De Tavernost et le Qatar
Dans une interview accordée au quotidien Le Monde, Nicolas de Tavernost est revenu en détail sur l’arrivée des fonds en provenance du Qatar dans le championnat de France, et plus particulièrement au PSG. L’actionnaire des Girondins de Bordeaux espère l’instauration de règles pour retrouver l’équité du championnat.
Al-Jazira chamboule la Ligue 1 avec ses investissements dans le Paris Saint-Germain …
Le statut de Paris était anormal, le club n’avait pas toujours été bien géré. Il fallait mettre du pétrole dans la machine, si j’ose dire. Mais le rachat du PSG est une mauvaise affaire pour les autres grands clubs français parce qu’il leur enlève toute rationalité économique. Par exemple, tous les efforts de Lyon pour être le numéro un du foot français deviennent obsolètes. Les clubs français risquent se devenir la proie des propriétaires étrangers. Ce n’est pas très réjouissant. C’est pour cela que l’on veut s’affranchir de cette situation.
Mais comment vous prémunir de l’appétit de grands groupes ?

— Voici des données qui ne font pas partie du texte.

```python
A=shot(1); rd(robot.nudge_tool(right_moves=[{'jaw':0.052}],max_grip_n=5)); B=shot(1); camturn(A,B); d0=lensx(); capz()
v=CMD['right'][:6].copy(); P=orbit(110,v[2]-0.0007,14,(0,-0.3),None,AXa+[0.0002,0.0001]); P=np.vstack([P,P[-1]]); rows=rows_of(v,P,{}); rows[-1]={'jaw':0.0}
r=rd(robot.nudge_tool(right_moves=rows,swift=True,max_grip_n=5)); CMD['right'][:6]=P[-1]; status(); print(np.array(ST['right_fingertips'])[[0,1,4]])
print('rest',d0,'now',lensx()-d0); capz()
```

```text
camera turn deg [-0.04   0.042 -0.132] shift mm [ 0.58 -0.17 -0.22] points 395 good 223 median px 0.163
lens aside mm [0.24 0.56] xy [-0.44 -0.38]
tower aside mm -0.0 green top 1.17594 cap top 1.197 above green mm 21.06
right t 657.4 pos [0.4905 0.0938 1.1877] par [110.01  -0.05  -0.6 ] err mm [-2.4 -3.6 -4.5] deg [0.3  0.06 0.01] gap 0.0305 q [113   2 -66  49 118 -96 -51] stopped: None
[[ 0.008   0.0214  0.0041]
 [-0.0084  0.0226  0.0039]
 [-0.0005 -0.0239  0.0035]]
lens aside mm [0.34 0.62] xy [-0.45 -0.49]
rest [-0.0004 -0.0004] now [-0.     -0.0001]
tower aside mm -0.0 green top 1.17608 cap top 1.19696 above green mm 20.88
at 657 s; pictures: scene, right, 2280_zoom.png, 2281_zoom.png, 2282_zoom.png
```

Nous avions repris Bordeaux pour être à la table du sport, parce que France Télévisions et des chaînes comme TF1 nous en avait écarté. Même si nous continuons à être attachés à Bordeaux, nous avons souvent dit que si un partenaire venait nous aider à développer le club, nous regarderions cette opportunité.

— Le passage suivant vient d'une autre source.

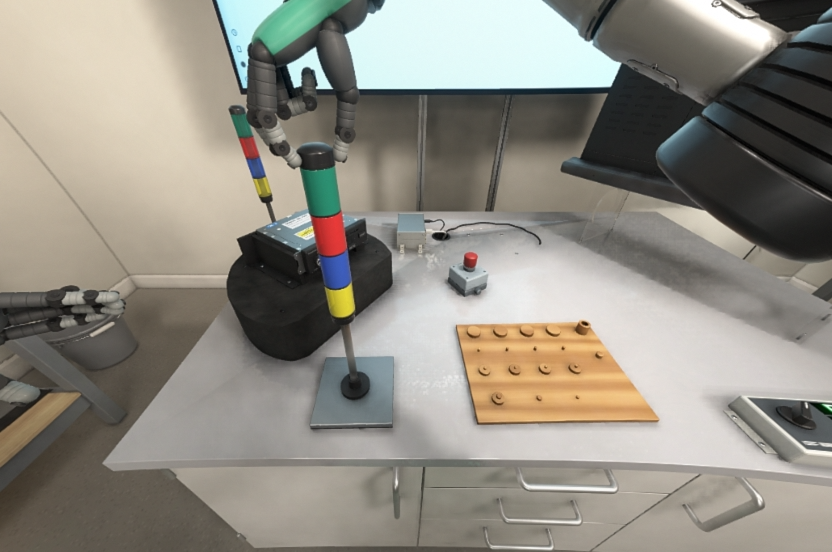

Est-ce à dire que vous songez à vous désengager de Bordeaux ?
Non, mais nous demandons qu’il y ait des règles pour rétablir une compétition équitable, sinon le championnat de France sera fortement destabilisé.
Avez-vous déjà des partenaires en tête ?
Nous n’avons pas cherché. Mais si d’autres clubs comme le PSG venaient à être vendus, nous serions contraints de le faire.
La saison prochaine, les français devront s’abonner à Canal + ou Al-Jazira pour voir des matches de Ligue des Champions. Que vous inspire cette nouvelle donne ?
Le sport va se réduire dans les chaînes privées au profit de la télé payant. On a eu la concrétisation avec les droits de la Ligue des Champions (CA) qui sont passés du clair au crypté. Aucun événement sportif n’est rentable sur une chaîne gratuite. C’est l’évènement structurellement le plus déficitaire. Il y a pourtant un avantage avec le sport, c’est l’EPO des télés, de l’audience immédiate. Mais cette EPO coûte très cher. Le montant des droits de la Ligue 1 (660 millions d’euros), c’est deux fois le budget annuel de M6.
Les chaînes en clair ne tenaient-elles pas à diffuser du sport pour renforcer leur image ?
Ce n’est plus autant le cas. Le sport n’est même plus un produit d’appel. Pour TF1, la CA est devenue un problème: la chaîne perdait de l’argent et l’audience des matches faisait moins que la moyenne des « prime-times » (5,5 millions de téléspectateurs). Se séparer de la C1 n’a pas été une si mauvaise affaire pour TF1. Aujourd’hui, avec la compétition, l’éparpillement des chaînes, l’augmentation des droits, les chaînes en clair gratuites ne peuvent plus se permettre d’acheter des évènements à perte: elles n’ont ni les moyens, ni la volonté d’accéder aux grandes compétitions sportives. Le marché des droits ne s’est jamais ajusté, il n’a jamais baissé. L’arrivée d’Al-Jazira a fait monter les prix. Ce qui pose problème à Canal +. Même si Canal a fait une bonne affaire en remportant une partie de la Ligue des Champions, les droits de la C1 ont doublé en France, on les estime à 100 millions d’euros.
Allez-vous arrêter le football sur M6 ?
Nous allons continuer à proposer quelques évènements, si les prix sont raisonnables. Nous avons fait une offre commune avec TF1 pour se partager l’Euro 2012 et l’Euro 2016. Canal + aura l’obligation de diffuser la finale de la Ligue des Champions en clair: si elle est vendeuse, nous serons très intéressés. Nous sommes dans un système où le sport business est à son paroxysme. Les français devront payer pour regarder le sport ou les matches qui les intéressent, comme le font déjà les Allemands, les Italiens, les Espagnols, les Anglais.